Clustering Hierarchies via a Semi-Parametric Generalized Linear Mixed Model: a statistical significance-based approach

We introduce a novel statistical significance-based approach for clustering hierarchical data using semi-parametric linear mixed-effects models designed for responses with laws in the exponential family (e.g., Poisson and Bernoulli). Within the family of semi-parametric mixed-effects models, a latent clustering structure of the highest-level units can be identified by assuming the random effects to follow a discrete distribution with an unknown number of support points. We achieve this by computing {\alpha}-level confidence regions of the estimated support point and identifying statistically different clusters.
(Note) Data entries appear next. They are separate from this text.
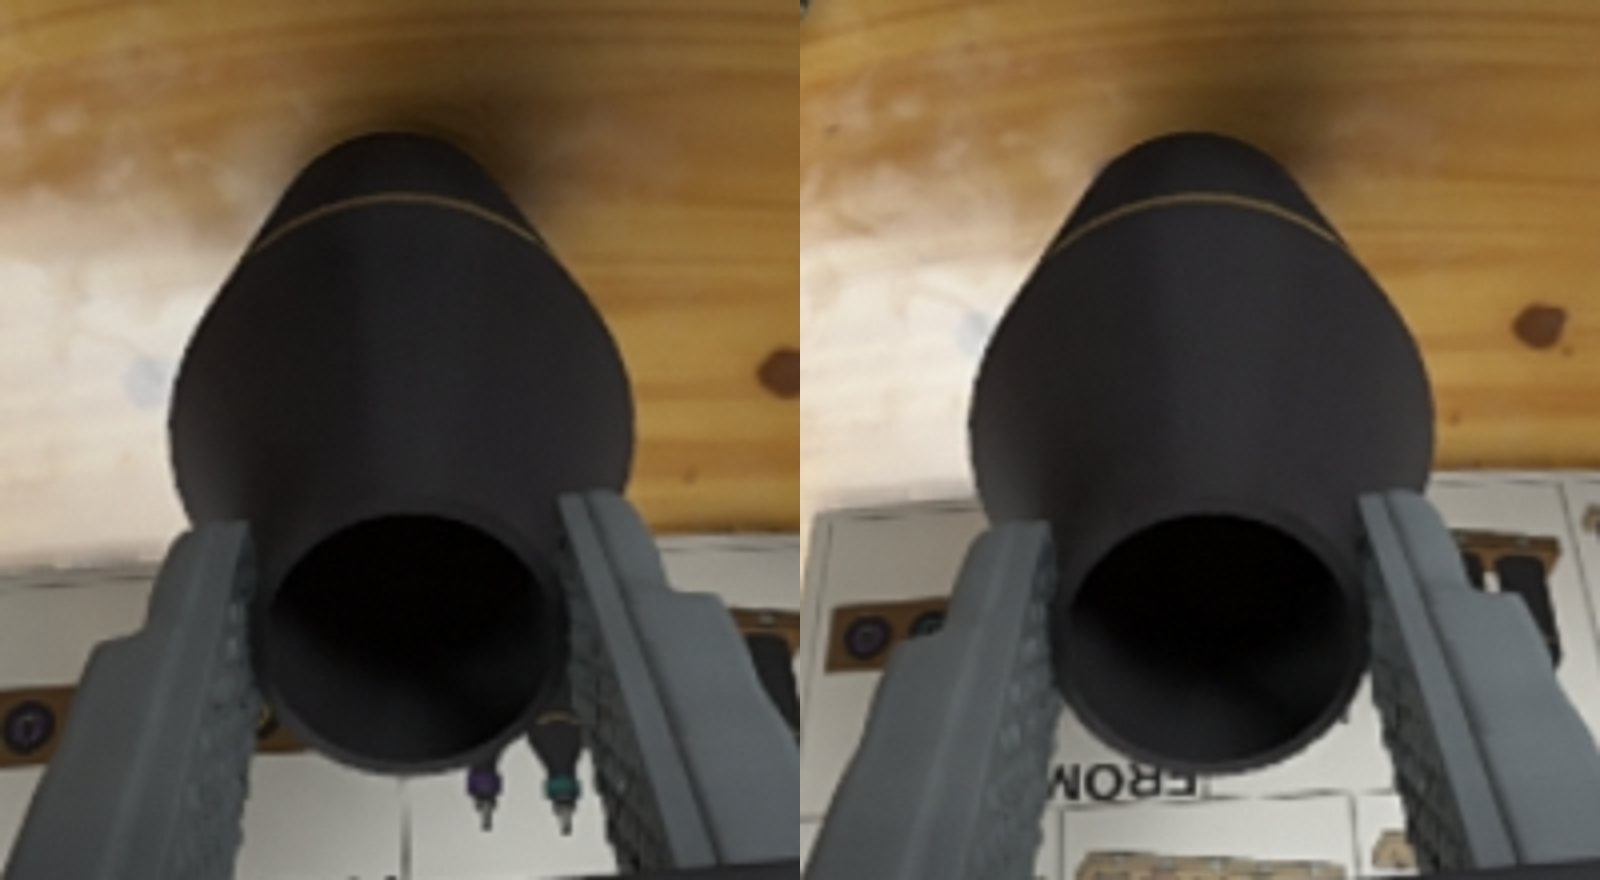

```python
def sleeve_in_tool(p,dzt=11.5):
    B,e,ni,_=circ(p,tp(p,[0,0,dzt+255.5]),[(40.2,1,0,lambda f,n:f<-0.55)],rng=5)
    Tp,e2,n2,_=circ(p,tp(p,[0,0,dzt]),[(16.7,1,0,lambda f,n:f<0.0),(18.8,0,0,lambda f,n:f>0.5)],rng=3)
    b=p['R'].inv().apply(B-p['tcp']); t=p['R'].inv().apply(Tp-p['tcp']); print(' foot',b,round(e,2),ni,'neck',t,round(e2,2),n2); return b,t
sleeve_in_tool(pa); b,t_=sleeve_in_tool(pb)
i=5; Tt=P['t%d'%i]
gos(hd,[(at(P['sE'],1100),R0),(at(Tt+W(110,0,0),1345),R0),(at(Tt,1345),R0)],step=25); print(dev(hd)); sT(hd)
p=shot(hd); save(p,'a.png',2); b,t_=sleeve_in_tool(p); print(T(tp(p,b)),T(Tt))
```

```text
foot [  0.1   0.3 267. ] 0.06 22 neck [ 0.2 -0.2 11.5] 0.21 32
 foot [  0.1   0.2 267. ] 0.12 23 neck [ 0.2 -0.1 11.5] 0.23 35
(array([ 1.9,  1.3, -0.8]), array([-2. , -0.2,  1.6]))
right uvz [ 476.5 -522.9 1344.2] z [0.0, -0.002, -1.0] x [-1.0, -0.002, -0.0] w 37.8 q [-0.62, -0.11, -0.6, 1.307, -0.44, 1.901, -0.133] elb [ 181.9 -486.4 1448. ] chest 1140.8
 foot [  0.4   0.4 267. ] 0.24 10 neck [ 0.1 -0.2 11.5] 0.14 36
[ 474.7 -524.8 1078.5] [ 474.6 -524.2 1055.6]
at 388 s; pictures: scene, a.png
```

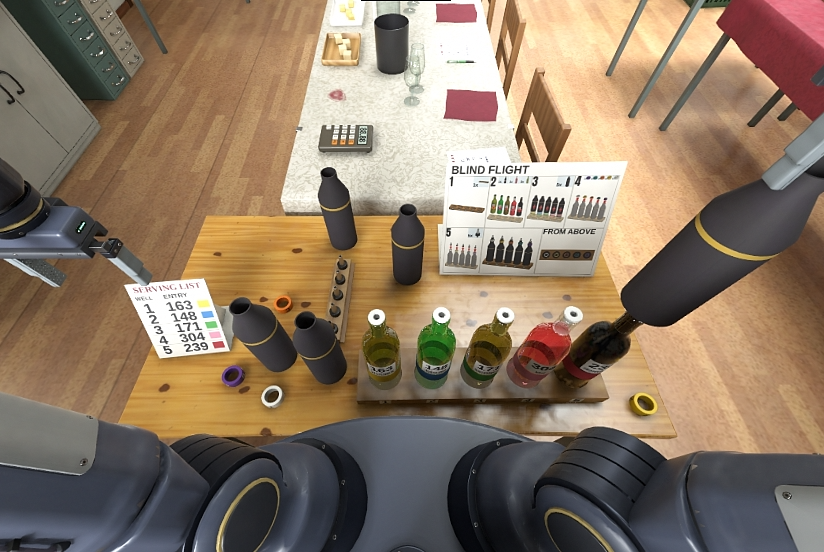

At each iteration of a tailored Expectation Maximization algorithm, the two closest estimated support points for which the confidence regions overlap collapse. Unlike the related state-of-the-art methods that rely on arbitrary thresholds to determine the merging of close discrete masses, the proposed approach relies on conventional statistical confidence levels, thereby avoiding the use of discretionary tuning parameters. To demonstrate the effectiveness of our approach, we apply it to data from the Programme for International Student Assessment (PISA - OECD) to cluster countries based on the rate of innumeracy levels in schools. Additionally, a simulation study and comparison with classical parametric and state-of-the-art models are provided and discussed.